Analog verhält es sich mit dem logischen UND-Operator (&&). Das Ergebnis dieser verknüpften Operanden gibt nur dann »wahr« zurück, wenn alle Operanden wahr sind. Den Programmablaufplan des logischen UND-Operators sehen Sie in Abbildung 8.7.
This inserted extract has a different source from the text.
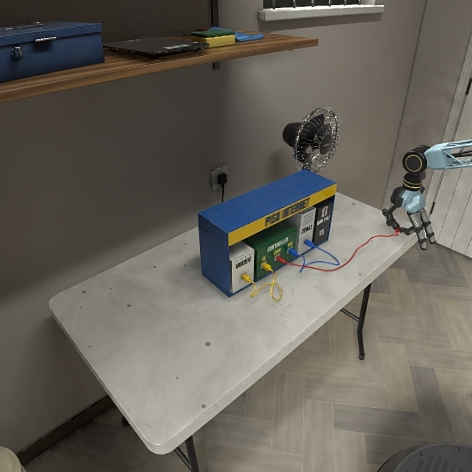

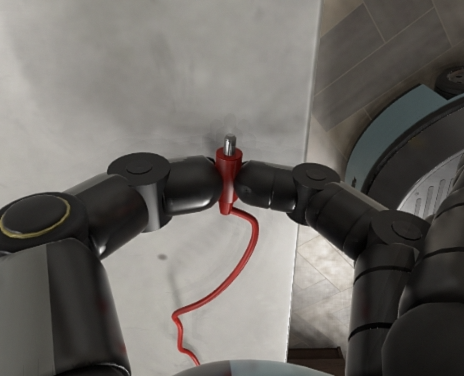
Abbildung 8.7 Programmablaufplan des logischen UND-Operators

Wiederum folgt zur Verdeutlichung ein Programmbeispiel:

/* logic_and.c */
#include <stdio.h>

int main(void) {
   int zahl;
   printf("Geben Sie einen Wert zwischen 10 und 20 ein: ");
   scanf("%d", &zahl);

   if( (zahl >= 10) && (zahl <= 20) )
      printf("Danke für die Eingabe! \n");
   else
      printf("Falsche Eingabe! \n");
   return 0;
}

In der Zeile

if( (zahl >= 10) && (zahl <= 20) )

prüfen Sie, ob die eingegebene Zahl einen Wert zwischen 10 und 20 besitzt. In Worten: Ist es wahr, dass die Zahl größer oder gleich 10 ist UND die Zahl auch kleiner gleich 20 ist, dann ist die Bedingung wahr.
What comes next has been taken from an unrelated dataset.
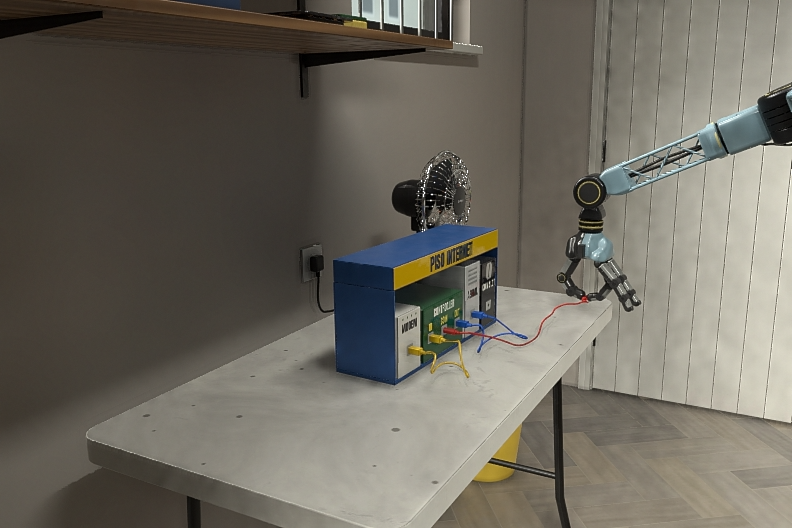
Natürlich können Sie mit dem &&-Operator und dem ||-Operator weitere Bedingungen miteinander verknüpfen. Allerdings sollten Sie dabei die Lesbarkeit eines solchen Konstrukts im Auge behalten.


Hinweis

Als alternative Schreibweise für die logischen Operatoren && und || können Sie seit dem C99-Standard auch die Makros and und or verwenden, die beide in der Headerdatei <iso646.h> definiert sind.